With light-rail trains now up and running along University Avenue, Ramsey County and St. Paul officials are turning their attention to another long-awaited transit target: the Riverview Corridor.
The 12-mile route — which tracks W. 7th Street between downtown St. Paul, the airport and Mall of America — has been largely overlooked since 2002, when the Legislature killed a planned $44 million express busway for the corridor in a budget-balancing move.
Now the Ramsey County Regional Railroad Authority, bolstered by recent city and regional interest, is conducting a $1.45 million study of possible transit routes and vehicles for Riverview, from buses to streetcars to trains.
In coming weeks, the rail authority will launch a website and Facebook page on the corridor and begin a series of open houses to get public feedback on the alternatives.
"All the options are open.

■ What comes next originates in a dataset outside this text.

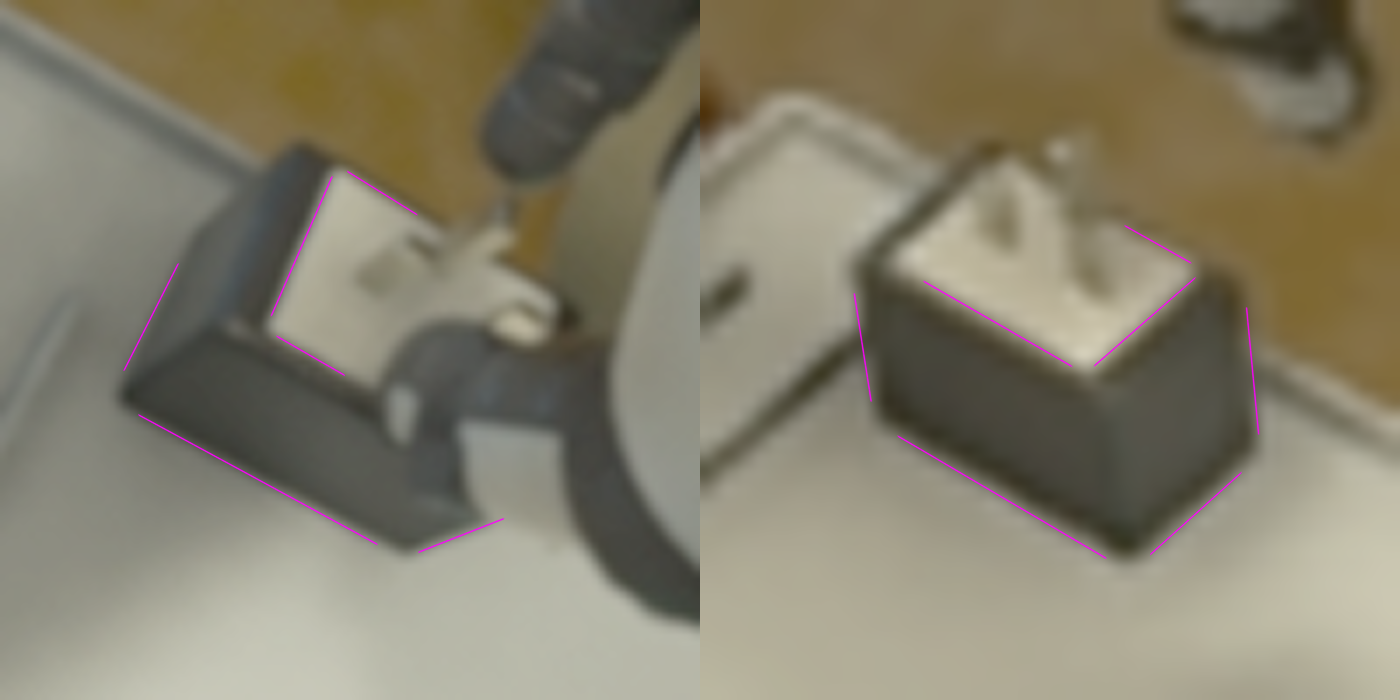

We're not coming in with a preconceived idea," said Ramsey County Commissioner Rafael Ortega, who chairs the rail authority and represents the corridor area. He added that a new transit mode in the corridor would do more for St. Paul's economic development than the Green Line on University Avenue.
"Riverview was always on the map. It was a matter of when," Ortega said.
And just as in 2002, concerns about the impact of a transitway on W. 7th Street neighborhoods and businesses run deep. Many feel that the Metro Transit buses now using W. 7th Street are sufficient.
A neighborhood meeting last week with rail authority project manager Mike Rogers drew 50 people, a strong turnout for a transit proposal that hasn't even reached the drawing board. Questions ranged from whether the transit line would need tunnels (unlikely) to where it would cross the river (to be determined).